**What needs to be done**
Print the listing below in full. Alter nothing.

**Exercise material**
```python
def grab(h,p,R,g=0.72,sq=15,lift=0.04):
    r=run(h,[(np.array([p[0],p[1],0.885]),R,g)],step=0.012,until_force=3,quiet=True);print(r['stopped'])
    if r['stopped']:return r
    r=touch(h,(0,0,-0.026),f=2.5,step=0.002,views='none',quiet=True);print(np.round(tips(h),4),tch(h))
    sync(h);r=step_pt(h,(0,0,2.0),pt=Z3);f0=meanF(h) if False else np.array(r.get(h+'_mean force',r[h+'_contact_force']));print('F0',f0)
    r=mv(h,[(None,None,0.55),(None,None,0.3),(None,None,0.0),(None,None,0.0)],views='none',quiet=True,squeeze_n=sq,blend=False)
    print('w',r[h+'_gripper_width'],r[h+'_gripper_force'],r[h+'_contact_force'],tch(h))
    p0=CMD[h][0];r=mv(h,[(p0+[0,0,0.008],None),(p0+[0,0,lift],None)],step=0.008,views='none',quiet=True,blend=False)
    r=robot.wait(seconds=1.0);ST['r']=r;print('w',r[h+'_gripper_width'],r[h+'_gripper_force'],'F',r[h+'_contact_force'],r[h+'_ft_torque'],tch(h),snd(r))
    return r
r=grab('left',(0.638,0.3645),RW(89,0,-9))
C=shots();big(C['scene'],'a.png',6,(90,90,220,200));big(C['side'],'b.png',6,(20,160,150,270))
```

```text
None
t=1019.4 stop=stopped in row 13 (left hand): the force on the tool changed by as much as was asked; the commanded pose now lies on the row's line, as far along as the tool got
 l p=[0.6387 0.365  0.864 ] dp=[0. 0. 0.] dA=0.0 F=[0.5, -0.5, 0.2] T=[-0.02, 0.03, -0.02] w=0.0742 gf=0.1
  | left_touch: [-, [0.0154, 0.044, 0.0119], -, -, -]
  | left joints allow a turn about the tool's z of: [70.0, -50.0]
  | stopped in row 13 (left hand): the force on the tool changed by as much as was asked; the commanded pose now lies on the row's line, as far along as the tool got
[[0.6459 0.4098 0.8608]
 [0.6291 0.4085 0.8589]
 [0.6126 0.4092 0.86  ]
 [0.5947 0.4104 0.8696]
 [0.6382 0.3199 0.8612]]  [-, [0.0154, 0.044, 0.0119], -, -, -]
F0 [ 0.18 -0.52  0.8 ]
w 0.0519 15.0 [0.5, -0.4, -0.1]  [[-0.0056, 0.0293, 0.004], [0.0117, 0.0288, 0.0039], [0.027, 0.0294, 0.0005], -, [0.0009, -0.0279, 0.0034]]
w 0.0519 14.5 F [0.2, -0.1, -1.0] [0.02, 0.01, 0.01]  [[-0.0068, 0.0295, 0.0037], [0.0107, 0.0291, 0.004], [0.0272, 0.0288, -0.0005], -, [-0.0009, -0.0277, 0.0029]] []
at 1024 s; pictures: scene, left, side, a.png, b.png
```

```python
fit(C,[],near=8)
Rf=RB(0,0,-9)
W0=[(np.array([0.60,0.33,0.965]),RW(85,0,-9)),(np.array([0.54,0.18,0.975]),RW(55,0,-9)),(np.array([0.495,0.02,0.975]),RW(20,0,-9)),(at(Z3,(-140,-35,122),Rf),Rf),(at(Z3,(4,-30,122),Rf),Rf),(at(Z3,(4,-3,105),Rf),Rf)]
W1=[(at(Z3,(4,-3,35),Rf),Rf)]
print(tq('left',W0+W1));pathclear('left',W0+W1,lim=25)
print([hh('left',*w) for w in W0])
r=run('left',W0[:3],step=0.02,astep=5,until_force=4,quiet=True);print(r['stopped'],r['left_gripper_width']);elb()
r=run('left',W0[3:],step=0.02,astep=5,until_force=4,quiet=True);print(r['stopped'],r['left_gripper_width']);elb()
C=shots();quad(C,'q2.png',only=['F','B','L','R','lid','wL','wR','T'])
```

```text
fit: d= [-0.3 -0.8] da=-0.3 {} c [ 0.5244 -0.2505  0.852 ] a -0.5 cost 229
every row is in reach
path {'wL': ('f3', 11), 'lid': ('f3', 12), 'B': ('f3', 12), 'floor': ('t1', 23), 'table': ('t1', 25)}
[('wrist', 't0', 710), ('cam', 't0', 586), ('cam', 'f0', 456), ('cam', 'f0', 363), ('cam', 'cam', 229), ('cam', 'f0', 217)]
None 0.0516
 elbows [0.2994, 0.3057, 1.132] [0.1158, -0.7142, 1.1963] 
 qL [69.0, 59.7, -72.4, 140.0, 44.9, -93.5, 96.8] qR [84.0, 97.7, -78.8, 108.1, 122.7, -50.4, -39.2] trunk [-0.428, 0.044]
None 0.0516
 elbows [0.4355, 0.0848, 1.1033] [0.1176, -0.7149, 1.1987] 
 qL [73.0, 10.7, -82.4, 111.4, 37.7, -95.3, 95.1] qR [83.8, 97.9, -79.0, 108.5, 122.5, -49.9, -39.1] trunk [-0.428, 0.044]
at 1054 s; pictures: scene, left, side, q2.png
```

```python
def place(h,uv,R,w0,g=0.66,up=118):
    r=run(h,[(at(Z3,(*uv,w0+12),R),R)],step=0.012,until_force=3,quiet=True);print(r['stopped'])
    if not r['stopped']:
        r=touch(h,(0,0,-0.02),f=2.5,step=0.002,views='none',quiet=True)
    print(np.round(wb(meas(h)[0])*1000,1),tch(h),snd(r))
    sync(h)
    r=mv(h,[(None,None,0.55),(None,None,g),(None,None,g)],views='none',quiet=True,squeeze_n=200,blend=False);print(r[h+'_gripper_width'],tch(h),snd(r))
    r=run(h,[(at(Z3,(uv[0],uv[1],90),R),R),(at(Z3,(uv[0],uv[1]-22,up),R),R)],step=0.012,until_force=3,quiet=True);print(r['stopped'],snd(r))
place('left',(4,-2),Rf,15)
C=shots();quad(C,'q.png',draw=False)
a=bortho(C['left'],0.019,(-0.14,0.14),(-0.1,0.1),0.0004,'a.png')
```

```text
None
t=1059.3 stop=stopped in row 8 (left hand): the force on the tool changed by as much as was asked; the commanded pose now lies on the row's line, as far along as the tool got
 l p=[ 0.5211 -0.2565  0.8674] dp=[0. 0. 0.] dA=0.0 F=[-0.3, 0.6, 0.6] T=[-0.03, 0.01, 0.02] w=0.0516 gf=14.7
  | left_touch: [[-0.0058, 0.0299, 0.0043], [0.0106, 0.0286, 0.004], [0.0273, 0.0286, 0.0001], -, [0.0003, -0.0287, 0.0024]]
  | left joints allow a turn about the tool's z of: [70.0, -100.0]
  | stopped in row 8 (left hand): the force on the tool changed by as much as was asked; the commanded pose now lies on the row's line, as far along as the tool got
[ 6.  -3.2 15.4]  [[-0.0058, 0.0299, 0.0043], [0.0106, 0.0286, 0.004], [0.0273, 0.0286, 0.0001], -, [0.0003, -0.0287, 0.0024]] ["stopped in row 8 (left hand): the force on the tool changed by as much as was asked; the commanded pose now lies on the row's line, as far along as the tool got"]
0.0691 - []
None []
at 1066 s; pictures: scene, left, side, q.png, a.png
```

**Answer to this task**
```python
def grab(h,p,R,g=0.72,sq=15,lift=0.04):
    r=run(h,[(np.array([p[0],p[1],0.885]),R,g)],step=0.012,until_force=3,quiet=True);print(r['stopped'])
    if r['stopped']:return r
    r=touch(h,(0,0,-0.026),f=2.5,step=0.002,views='none',quiet=True);print(np.round(tips(h),4),tch(h))
    sync(h);r=step_pt(h,(0,0,2.0),pt=Z3);f0=meanF(h) if False else np.array(r.get(h+'_mean force',r[h+'_contact_force']));print('F0',f0)
    r=mv(h,[(None,None,0.55),(None,None,0.3),(None,None,0.0),(None,None,0.0)],views='none',quiet=True,squeeze_n=sq,blend=False)
    print('w',r[h+'_gripper_width'],r[h+'_gripper_force'],r[h+'_contact_force'],tch(h))
    p0=CMD[h][0];r=mv(h,[(p0+[0,0,0.008],None),(p0+[0,0,lift],None)],step=0.008,views='none',quiet=True,blend=False)
    r=robot.wait(seconds=1.0);ST['r']=r;print('w',r[h+'_gripper_width'],r[h+'_gripper_force'],'F',r[h+'_contact_force'],r[h+'_ft_torque'],tch(h),snd(r))
    return r
r=grab('left',(0.638,0.3645),RW(89,0,-9))
C=shots();big(C['scene'],'a.png',6,(90,90,220,200));big(C['side'],'b.png',6,(20,160,150,270))
```

```text
None
t=1019.4 stop=stopped in row 13 (left hand): the force on the tool changed by as much as was asked; the commanded pose now lies on the row's line, as far along as the tool got
 l p=[0.6387 0.365  0.864 ] dp=[0. 0. 0.] dA=0.0 F=[0.5, -0.5, 0.2] T=[-0.02, 0.03, -0.02] w=0.0742 gf=0.1
  | left_touch: [-, [0.0154, 0.044, 0.0119], -, -, -]
  | left joints allow a turn about the tool's z of: [70.0, -50.0]
  | stopped in row 13 (left hand): the force on the tool changed by as much as was asked; the commanded pose now lies on the row's line, as far along as the tool got
[[0.6459 0.4098 0.8608]
 [0.6291 0.4085 0.8589]
 [0.6126 0.4092 0.86  ]
 [0.5947 0.4104 0.8696]
 [0.6382 0.3199 0.8612]]  [-, [0.0154, 0.044, 0.0119], -, -, -]
F0 [ 0.18 -0.52  0.8 ]
w 0.0519 15.0 [0.5, -0.4, -0.1]  [[-0.0056, 0.0293, 0.004], [0.0117, 0.0288, 0.0039], [0.027, 0.0294, 0.0005], -, [0.0009, -0.0279, 0.0034]]
w 0.0519 14.5 F [0.2, -0.1, -1.0] [0.02, 0.01, 0.01]  [[-0.0068, 0.0295, 0.0037], [0.0107, 0.0291, 0.004], [0.0272, 0.0288, -0.0005], -, [-0.0009, -0.0277, 0.0029]] []
at 1024 s; pictures: scene, left, side, a.png, b.png
```

```python
fit(C,[],near=8)
Rf=RB(0,0,-9)
W0=[(np.array([0.60,0.33,0.965]),RW(85,0,-9)),(np.array([0.54,0.18,0.975]),RW(55,0,-9)),(np.array([0.495,0.02,0.975]),RW(20,0,-9)),(at(Z3,(-140,-35,122),Rf),Rf),(at(Z3,(4,-30,122),Rf),Rf),(at(Z3,(4,-3,105),Rf),Rf)]
W1=[(at(Z3,(4,-3,35),Rf),Rf)]
print(tq('left',W0+W1));pathclear('left',W0+W1,lim=25)
print([hh('left',*w) for w in W0])
r=run('left',W0[:3],step=0.02,astep=5,until_force=4,quiet=True);print(r['stopped'],r['left_gripper_width']);elb()
r=run('left',W0[3:],step=0.02,astep=5,until_force=4,quiet=True);print(r['stopped'],r['left_gripper_width']);elb()
C=shots();quad(C,'q2.png',only=['F','B','L','R','lid','wL','wR','T'])
```

```text
fit: d= [-0.3 -0.8] da=-0.3 {} c [ 0.5244 -0.2505  0.852 ] a -0.5 cost 229
every row is in reach
path {'wL': ('f3', 11), 'lid': ('f3', 12), 'B': ('f3', 12), 'floor': ('t1', 23), 'table': ('t1', 25)}
[('wrist', 't0', 710), ('cam', 't0', 586), ('cam', 'f0', 456), ('cam', 'f0', 363), ('cam', 'cam', 229), ('cam', 'f0', 217)]
None 0.0516
 elbows [0.2994, 0.3057, 1.132] [0.1158, -0.7142, 1.1963] 
 qL [69.0, 59.7, -72.4, 140.0, 44.9, -93.5, 96.8] qR [84.0, 97.7, -78.8, 108.1, 122.7, -50.4, -39.2] trunk [-0.428, 0.044]
None 0.0516
 elbows [0.4355, 0.0848, 1.1033] [0.1176, -0.7149, 1.1987] 
 qL [73.0, 10.7, -82.4, 111.4, 37.7, -95.3, 95.1] qR [83.8, 97.9, -79.0, 108.5, 122.5, -49.9, -39.1] trunk [-0.428, 0.044]
at 1054 s; pictures: scene, left, side, q2.png
```

```python
def place(h,uv,R,w0,g=0.66,up=118):
    r=run(h,[(at(Z3,(*uv,w0+12),R),R)],step=0.012,until_force=3,quiet=True);print(r['stopped'])
    if not r['stopped']:
        r=touch(h,(0,0,-0.02),f=2.5,step=0.002,views='none',quiet=True)
    print(np.round(wb(meas(h)[0])*1000,1),tch(h),snd(r))
    sync(h)
    r=mv(h,[(None,None,0.55),(None,None,g),(None,None,g)],views='none',quiet=True,squeeze_n=200,blend=False);print(r[h+'_gripper_width'],tch(h),snd(r))
    r=run(h,[(at(Z3,(uv[0],uv[1],90),R),R),(at(Z3,(uv[0],uv[1]-22,up),R),R)],step=0.012,until_force=3,quiet=True);print(r['stopped'],snd(r))
place('left',(4,-2),Rf,15)
C=shots();quad(C,'q.png',draw=False)
a=bortho(C['left'],0.019,(-0.14,0.14),(-0.1,0.1),0.0004,'a.png')
```

```text
None
t=1059.3 stop=stopped in row 8 (left hand): the force on the tool changed by as much as was asked; the commanded pose now lies on the row's line, as far along as the tool got
 l p=[ 0.5211 -0.2565  0.8674] dp=[0. 0. 0.] dA=0.0 F=[-0.3, 0.6, 0.6] T=[-0.03, 0.01, 0.02] w=0.0516 gf=14.7
  | left_touch: [[-0.0058, 0.0299, 0.0043], [0.0106, 0.0286, 0.004], [0.0273, 0.0286, 0.0001], -, [0.0003, -0.0287, 0.0024]]
  | left joints allow a turn about the tool's z of: [70.0, -100.0]
  | stopped in row 8 (left hand): the force on the tool changed by as much as was asked; the commanded pose now lies on the row's line, as far along as the tool got
[ 6.  -3.2 15.4]  [[-0.0058, 0.0299, 0.0043], [0.0106, 0.0286, 0.004], [0.0273, 0.0286, 0.0001], -, [0.0003, -0.0287, 0.0024]] ["stopped in row 8 (left hand): the force on the tool changed by as much as was asked; the commanded pose now lies on the row's line, as far along as the tool got"]
0.0691 - []
None []
at 1066 s; pictures: scene, left, side, q.png, a.png
```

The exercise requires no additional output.